Derrière les règles, des visages
Pour toutes ces raisons, Matritech appelle le gouvernement Carney à une révision urgente de ces règles pour éviter des «conséquences désastreuses» pour elle-même et les employés, mais aussi pour toutes les entreprises québécoises qui sont confrontées à ces mêmes règles.
Et pour illustrer la portée humaine de la situation, le fabricant de pièces métalliques vient de lancer Derrière les règles, des visages, une vidéo visant à sensibiliser le gouvernement, les partenaires et le grand public à l’impact réel des nouvelles règles d’immigration. Les différents témoignages entendus mettent en lumière l’apport essentiel de ces travailleurs.
«Chez Matritech, nos travailleurs étrangers sont bien plus que de la main-d’œuvre : ce sont des pères, des mères, des amis, des piliers de notre équipe, ce sont NOS JOUEURS. Aujourd’hui, des règles injustes nous forcent à les renvoyer… et c’est tout un pan de notre entreprise et de notre communauté qui vacille», peut-on lire sous la vidéo.
Le soudeur Roadster Babadilla et le tôlier John Rhey Blanquera y partagent leur attachement à l’entreprise.

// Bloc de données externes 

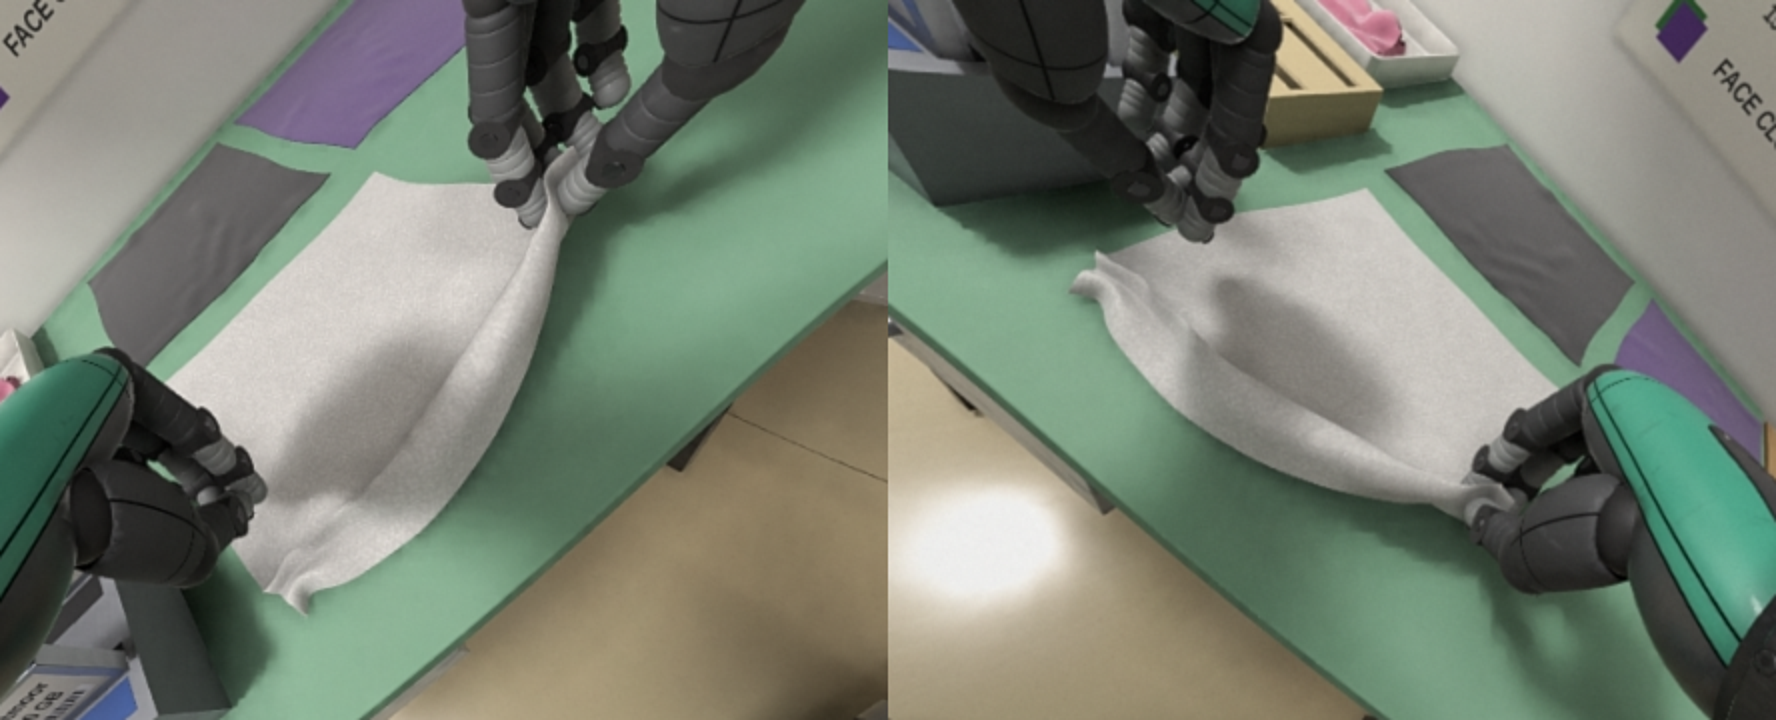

«Ça fait environ six ans que je travaille ici, c’est ma deuxième maison, ma deuxième famille. Je souhaite que les règles changent», exprime M. Blanquera.
Le directeur de production Éric Filion y expose aussi la raison pour laquelle les travailleurs philippins représentent un choix sensé pour l’entreprise.
«Avec les Philippins, ils arrivent déjà avec leur expertise, car la plupart ont travaillé dans des usines semblables à Matritech au Japon, donc ils ont une bonne expertise dans le métal, tu ne pars pas de zéro»
«Je comprends l’enjeu de l’immigration, mais le gouvernement ne vise pas à la bonne place», laisse tomber le président de Matritech Stéphane Bourgeois.
Hier, en visite chez Matritech, la PDG par intérim du Conseil du patronat du Québec, Marie-Claude Perreault, a pressé les gouvernements fédéral et provincial de répondre aux besoins des entreprises face aux défis persistants de rareté de la main-d’œuvre.